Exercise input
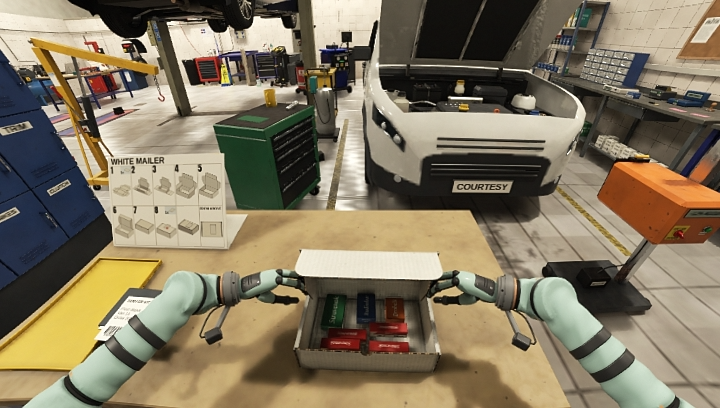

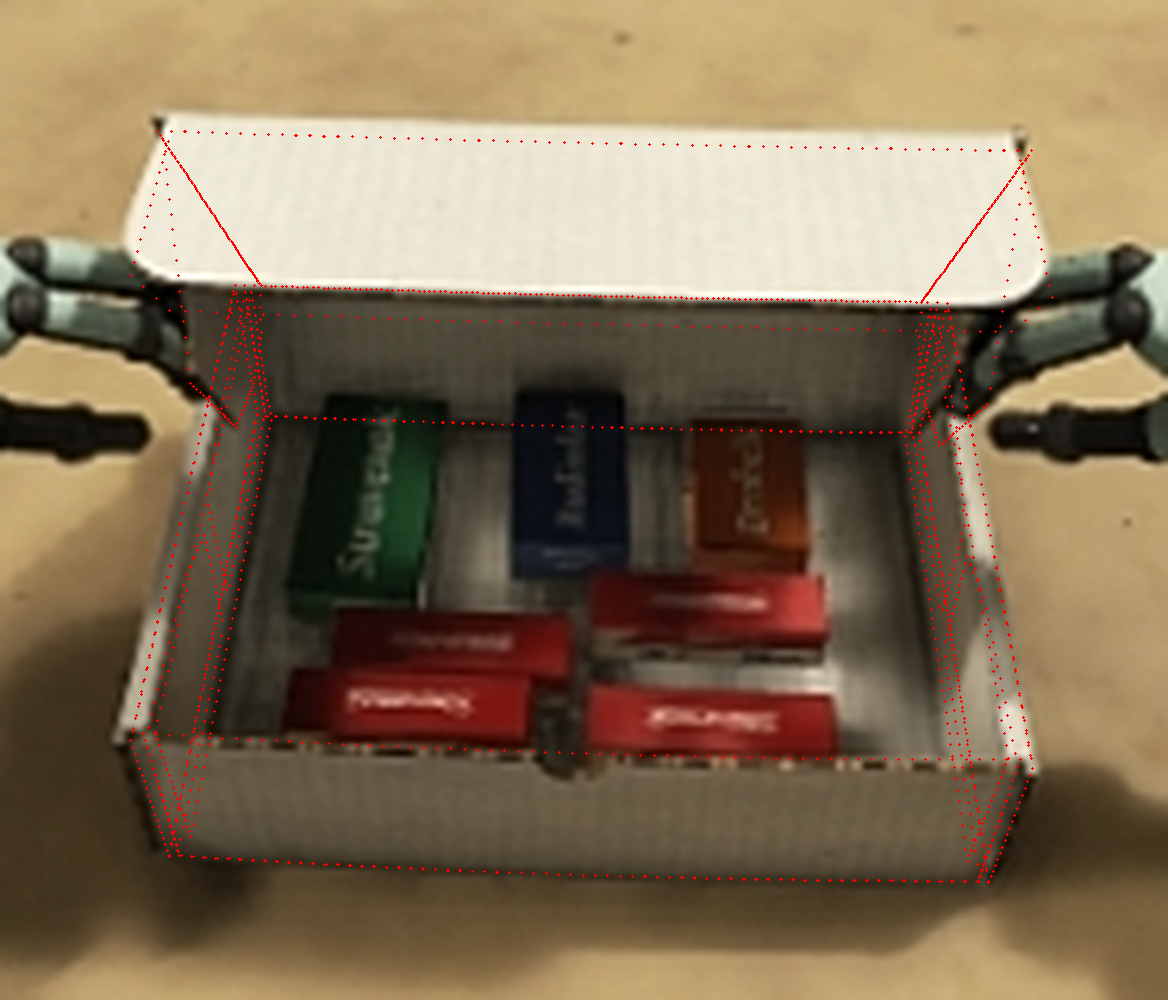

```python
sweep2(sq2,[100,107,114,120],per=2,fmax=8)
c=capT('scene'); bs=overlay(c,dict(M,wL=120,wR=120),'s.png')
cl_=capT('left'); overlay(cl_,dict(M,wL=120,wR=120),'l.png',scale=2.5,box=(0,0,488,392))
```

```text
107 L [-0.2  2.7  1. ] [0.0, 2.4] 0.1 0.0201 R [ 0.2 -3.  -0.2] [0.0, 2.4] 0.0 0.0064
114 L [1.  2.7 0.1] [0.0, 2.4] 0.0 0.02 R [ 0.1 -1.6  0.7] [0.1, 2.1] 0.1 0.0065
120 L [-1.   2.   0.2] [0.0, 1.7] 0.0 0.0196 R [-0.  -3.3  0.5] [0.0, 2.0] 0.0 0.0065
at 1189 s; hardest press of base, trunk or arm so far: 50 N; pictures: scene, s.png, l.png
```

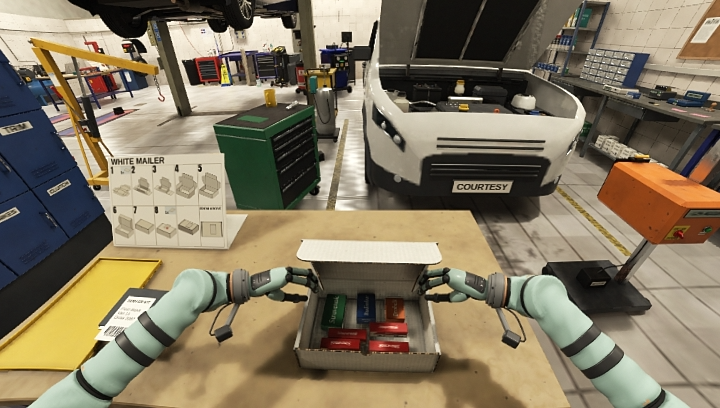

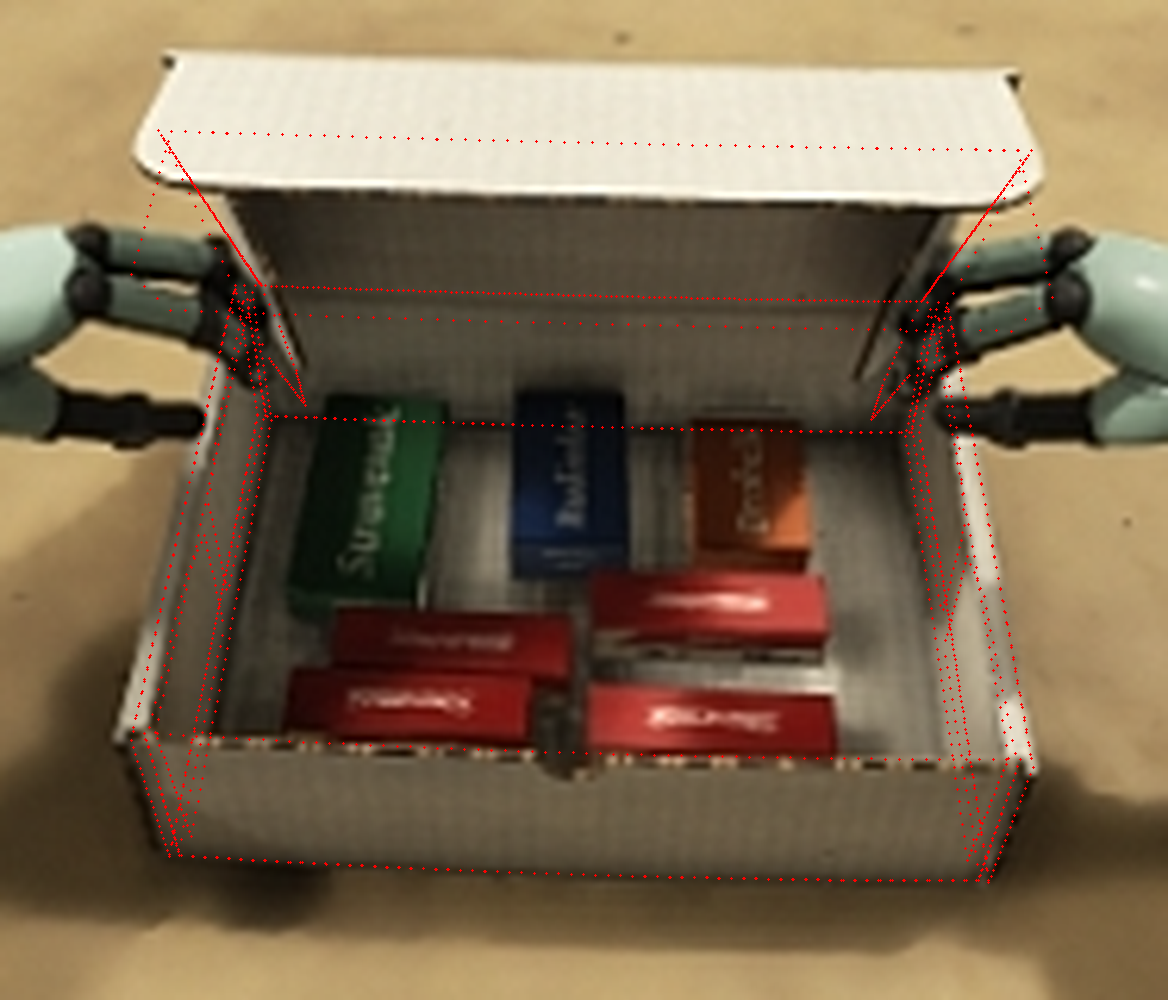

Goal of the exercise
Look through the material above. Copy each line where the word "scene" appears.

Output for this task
c=capT('scene'); bs=overlay(c,dict(M,wL=120,wR=120),'s.png')
at 1189 s; hardest press of base, trunk or arm so far: 50 N; pictures: scene, s.png, l.png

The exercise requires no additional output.